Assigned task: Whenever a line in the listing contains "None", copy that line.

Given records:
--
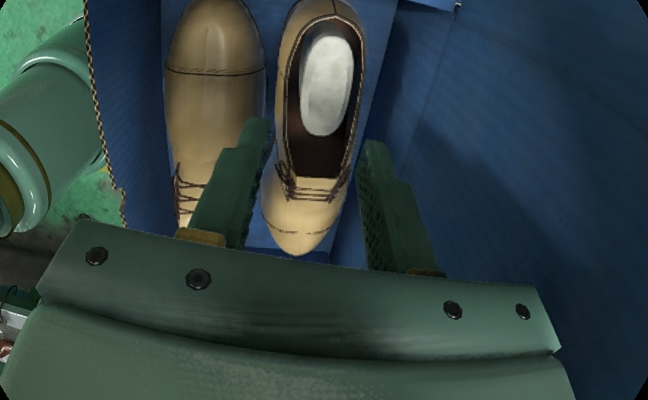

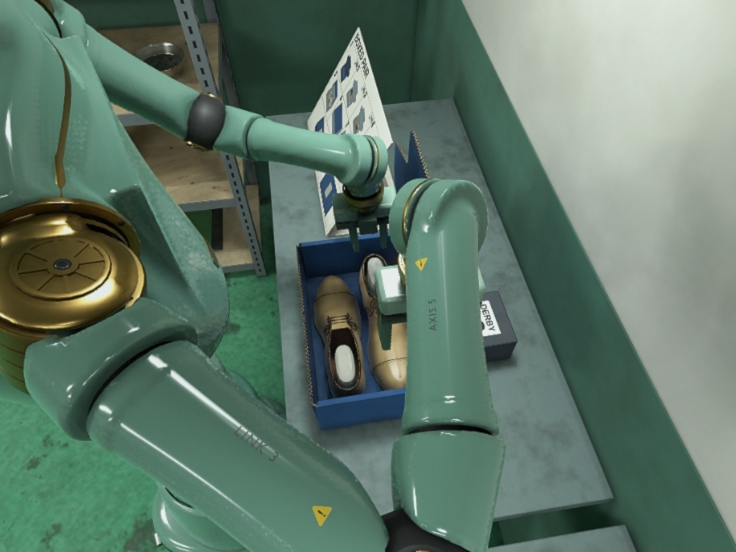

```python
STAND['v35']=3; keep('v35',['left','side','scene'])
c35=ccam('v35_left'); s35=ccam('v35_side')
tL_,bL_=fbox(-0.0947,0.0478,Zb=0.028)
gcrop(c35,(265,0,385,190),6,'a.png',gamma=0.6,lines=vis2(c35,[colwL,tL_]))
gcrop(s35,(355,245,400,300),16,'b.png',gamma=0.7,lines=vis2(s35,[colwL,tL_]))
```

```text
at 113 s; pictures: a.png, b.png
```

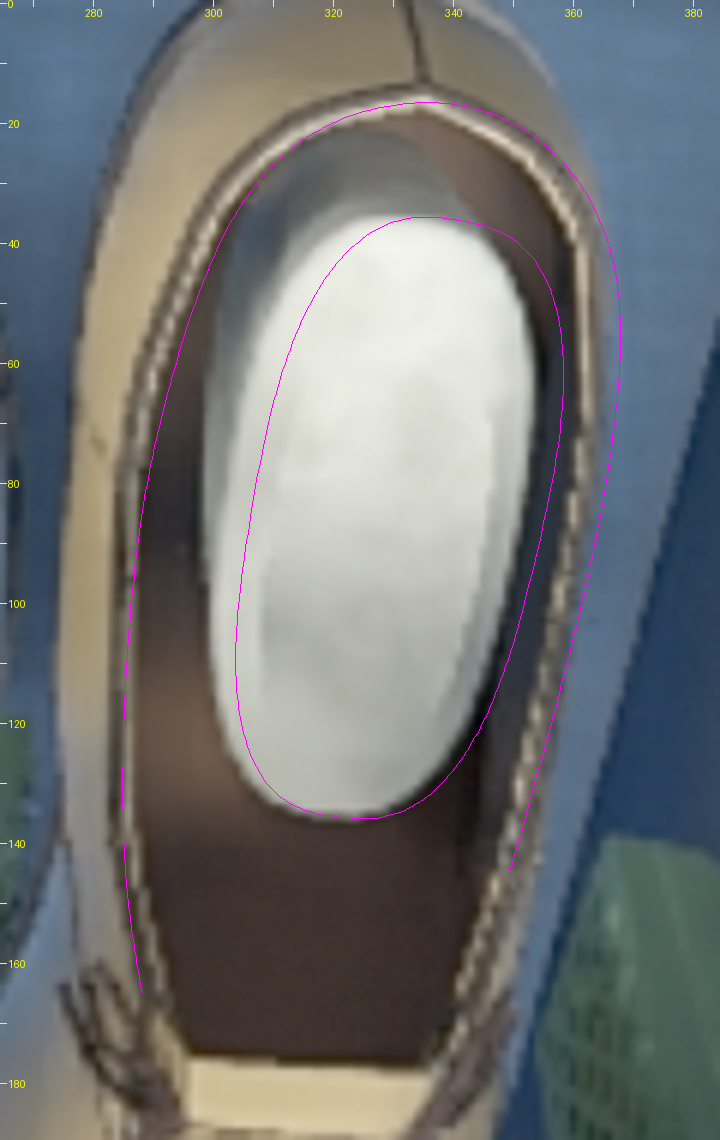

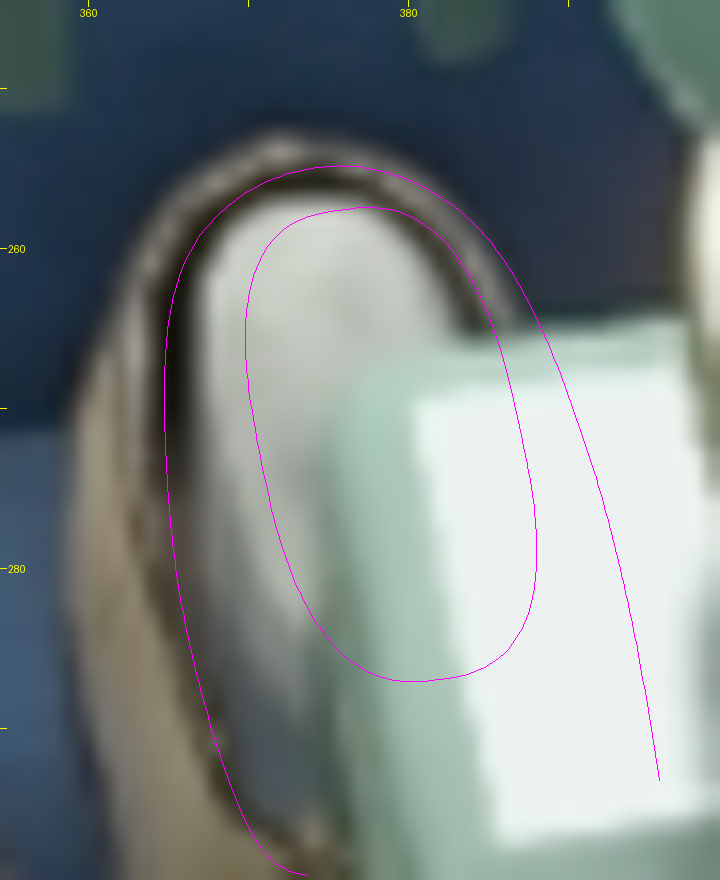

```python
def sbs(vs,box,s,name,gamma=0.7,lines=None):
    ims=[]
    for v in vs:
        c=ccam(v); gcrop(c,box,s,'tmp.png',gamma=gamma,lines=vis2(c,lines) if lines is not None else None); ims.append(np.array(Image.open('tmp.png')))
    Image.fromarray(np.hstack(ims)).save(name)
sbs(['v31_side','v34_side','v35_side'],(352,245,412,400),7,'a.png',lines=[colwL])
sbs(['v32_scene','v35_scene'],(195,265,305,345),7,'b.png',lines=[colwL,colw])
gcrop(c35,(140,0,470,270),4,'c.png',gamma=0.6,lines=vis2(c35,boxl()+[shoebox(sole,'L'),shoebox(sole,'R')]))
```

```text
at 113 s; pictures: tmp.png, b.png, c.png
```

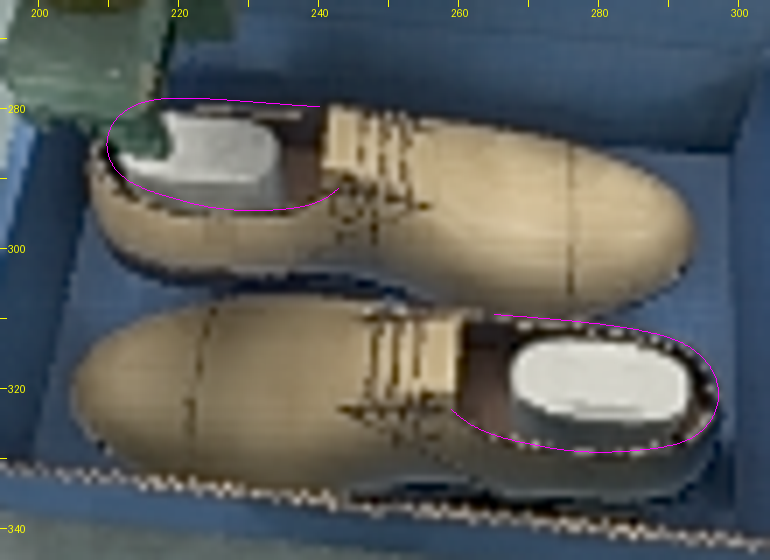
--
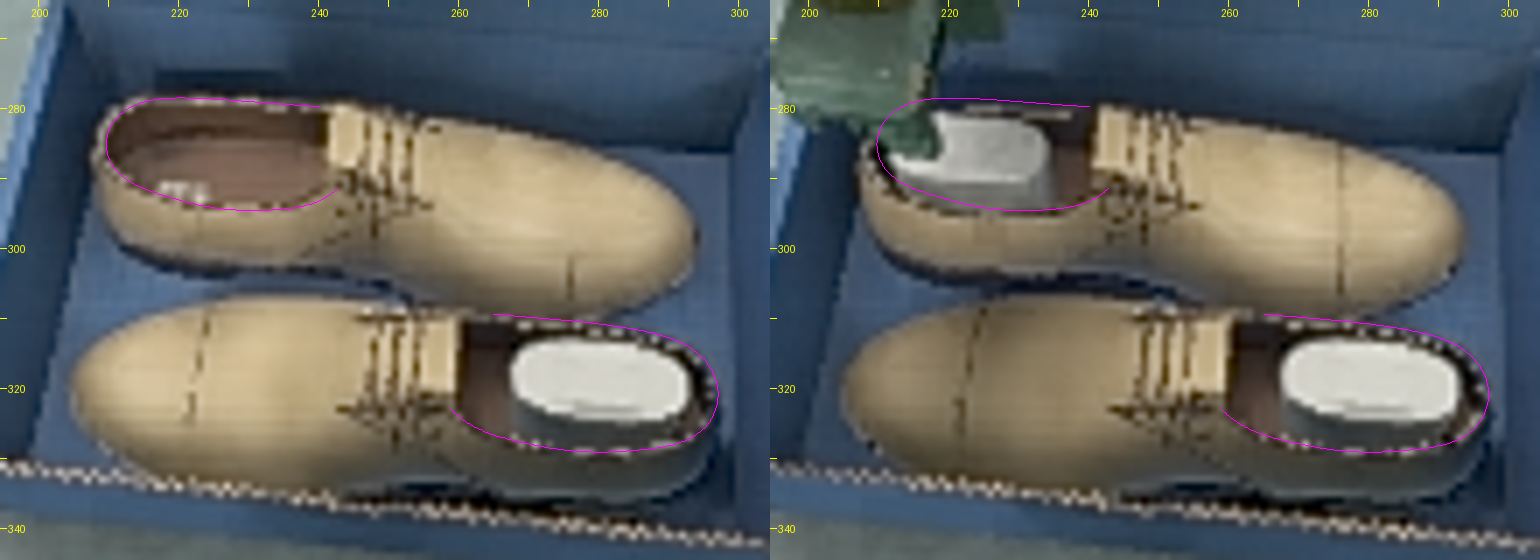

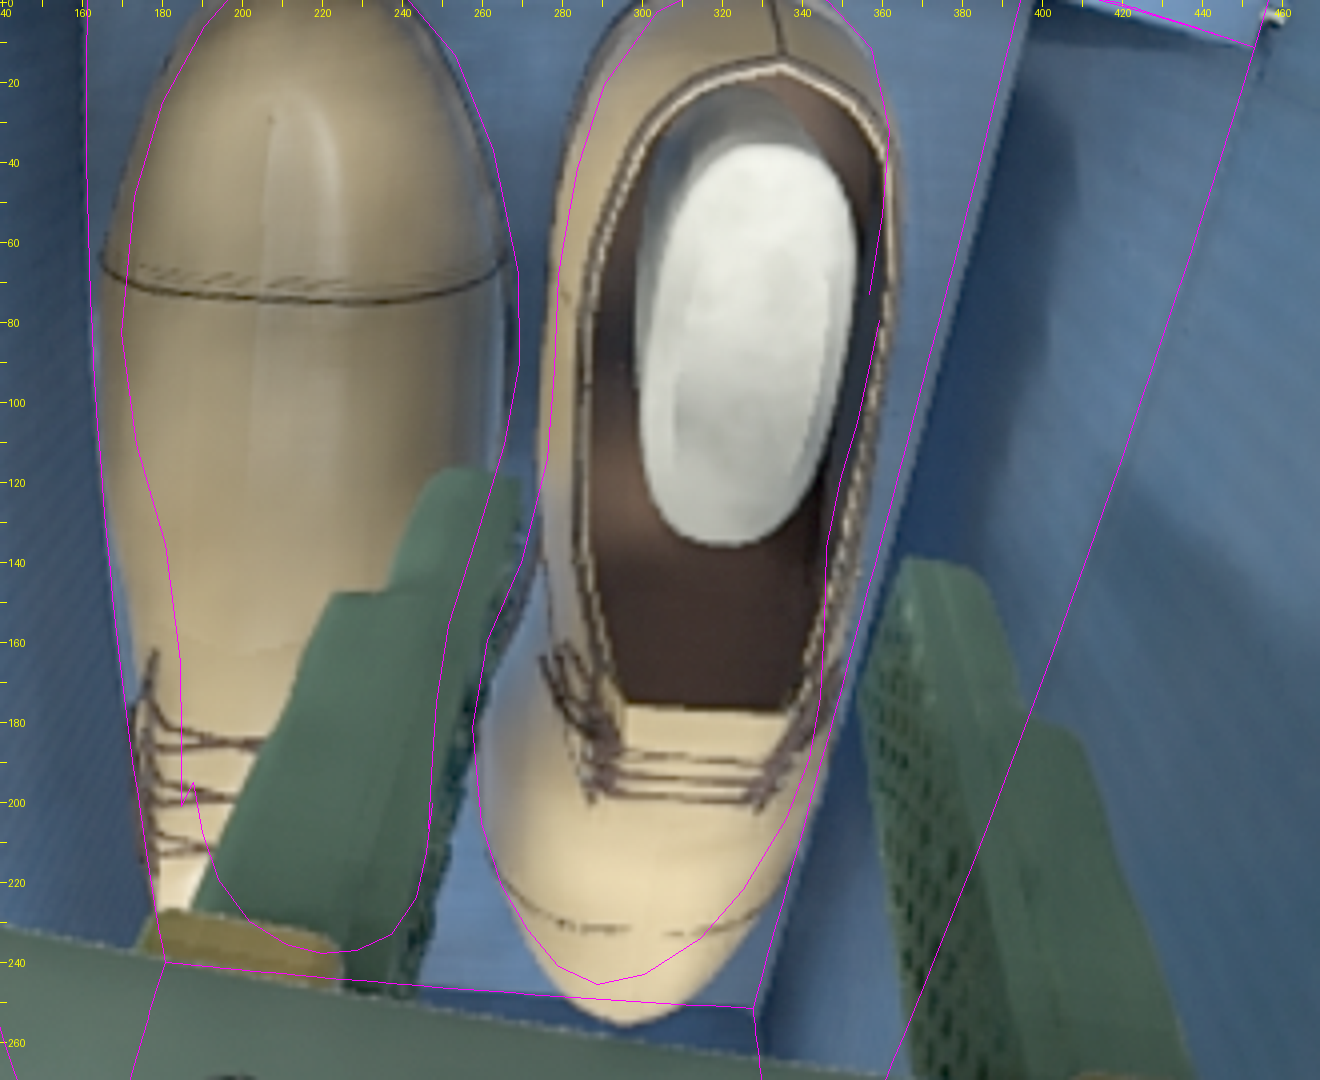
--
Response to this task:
def sbs(vs,box,s,name,gamma=0.7,lines=None):
        c=ccam(v); gcrop(c,box,s,'tmp.png',gamma=gamma,lines=vis2(c,lines) if lines is not None else None); ims.append(np.array(Image.open('tmp.png')))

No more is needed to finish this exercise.